New forestry plan seeks to avoid koala free future

NSW says it can't and won't accept a future without koalas. (Dan Himbrechts/AAP PHOTOS)

A new road map for the forestry industry is underway in NSW amid deep disquiet about the harm it's doing to endangered koalas.

Environment Minister Penny Sharpe flagged the new forestry plan at a major summit focused on saving the species from extinction in NSW.

"I know many of you are deeply concerned about the impact of forestry activities on koalas," she told delegates including conservation groups and the government's own logging business, the Forestry Corporation of NSW.

She said work was was beginning with industry on a road map for sustainable forestry and forest-based industries across NSW.

"All of you will be part of this," she said.

"You'll hear more about this in coming weeks but today is an opportunity for you to have a view about where you think forestry should go into the future. We will feed that into that work."

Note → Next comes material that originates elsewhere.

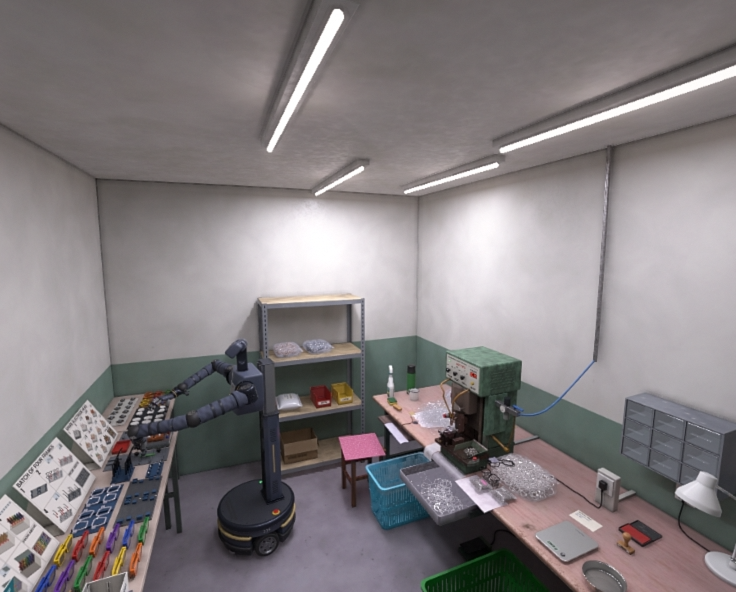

About 150 representatives attended Friday's koala summit including conservation groups, indigenous owners, wildlife carers, farmers and government agencies.

The event was closed to the media but the minister's speech was released.

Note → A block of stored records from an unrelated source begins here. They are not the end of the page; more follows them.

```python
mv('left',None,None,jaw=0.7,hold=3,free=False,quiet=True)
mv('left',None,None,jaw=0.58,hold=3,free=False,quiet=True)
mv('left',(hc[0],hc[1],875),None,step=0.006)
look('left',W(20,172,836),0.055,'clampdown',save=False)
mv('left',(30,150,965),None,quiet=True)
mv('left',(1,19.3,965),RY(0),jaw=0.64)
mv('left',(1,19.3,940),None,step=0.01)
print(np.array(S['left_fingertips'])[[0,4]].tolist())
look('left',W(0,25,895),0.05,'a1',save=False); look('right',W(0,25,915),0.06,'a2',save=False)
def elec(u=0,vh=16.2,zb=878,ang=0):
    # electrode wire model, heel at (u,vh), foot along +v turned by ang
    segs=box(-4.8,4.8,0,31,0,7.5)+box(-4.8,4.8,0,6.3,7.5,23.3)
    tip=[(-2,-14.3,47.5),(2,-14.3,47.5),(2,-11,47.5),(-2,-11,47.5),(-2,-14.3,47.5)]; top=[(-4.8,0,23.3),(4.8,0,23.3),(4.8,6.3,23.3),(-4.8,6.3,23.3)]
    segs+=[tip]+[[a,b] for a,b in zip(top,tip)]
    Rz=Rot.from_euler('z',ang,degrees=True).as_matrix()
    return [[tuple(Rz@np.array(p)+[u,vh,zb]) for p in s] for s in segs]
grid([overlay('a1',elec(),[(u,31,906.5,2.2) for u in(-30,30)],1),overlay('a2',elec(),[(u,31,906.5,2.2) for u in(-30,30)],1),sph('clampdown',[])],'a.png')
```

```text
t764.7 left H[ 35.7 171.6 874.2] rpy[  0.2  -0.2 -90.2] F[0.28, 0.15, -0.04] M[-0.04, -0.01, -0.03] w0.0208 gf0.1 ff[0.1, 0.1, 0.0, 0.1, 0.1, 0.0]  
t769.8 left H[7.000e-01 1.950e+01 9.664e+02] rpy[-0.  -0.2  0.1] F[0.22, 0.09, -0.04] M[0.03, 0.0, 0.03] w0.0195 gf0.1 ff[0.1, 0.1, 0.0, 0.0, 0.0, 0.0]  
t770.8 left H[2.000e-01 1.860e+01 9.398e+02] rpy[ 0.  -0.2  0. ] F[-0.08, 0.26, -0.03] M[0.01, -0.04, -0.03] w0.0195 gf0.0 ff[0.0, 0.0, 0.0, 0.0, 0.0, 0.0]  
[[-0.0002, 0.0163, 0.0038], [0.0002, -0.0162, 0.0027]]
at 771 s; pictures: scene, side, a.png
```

Delegates say they were heartened by her acknowledgement of forestry impacts, including deep frustration over ongoing logging when the boundaries of the promised Great Koala National Park are not yet settled.

"I think it's an acknowledgement by the government that this is an issue they have to address," WWF-Australia's forests expert Stuart Blanch said.

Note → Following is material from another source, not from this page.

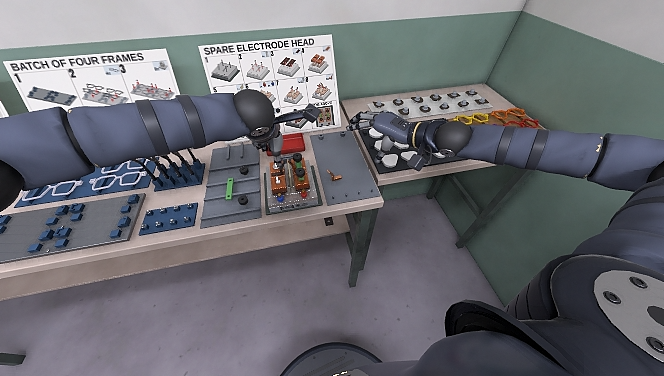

"This is further reinforcement that the government is now open to considering the option of ending native forest logging. We weren't there 12 months ago."

Delegates were asked to consider key themes to inform a promised rewrite of the state's koala strategy.

CEO of the Nature Conservation Council Jacqui Mumford said she was focused on what needs to be done to protect koala habitat in NSW.

"One of the key themes we discussed was revisiting Forestry Corp, and re-imagining forestry for NSW.

"She (the minister) certainly acknowledged the threatening processes around habitat destruction. It felt very open and there was a lot of goodwill in the room."

Ms Sharpe said NSW koalas were in a perilous situation.

With 17 per cent of the state's population lost in the Black Summer fires, the task of helping them has never been more urgent.

"Without further action we are facing the shameful reality that koalas could become extinct in NSW by the middle of the century," the minister said.

"This is a reality that cannot be ignored if we are serious, truly serious, about saving koalas in the wild.

"The NSW government can't and won't accept a future without koalas."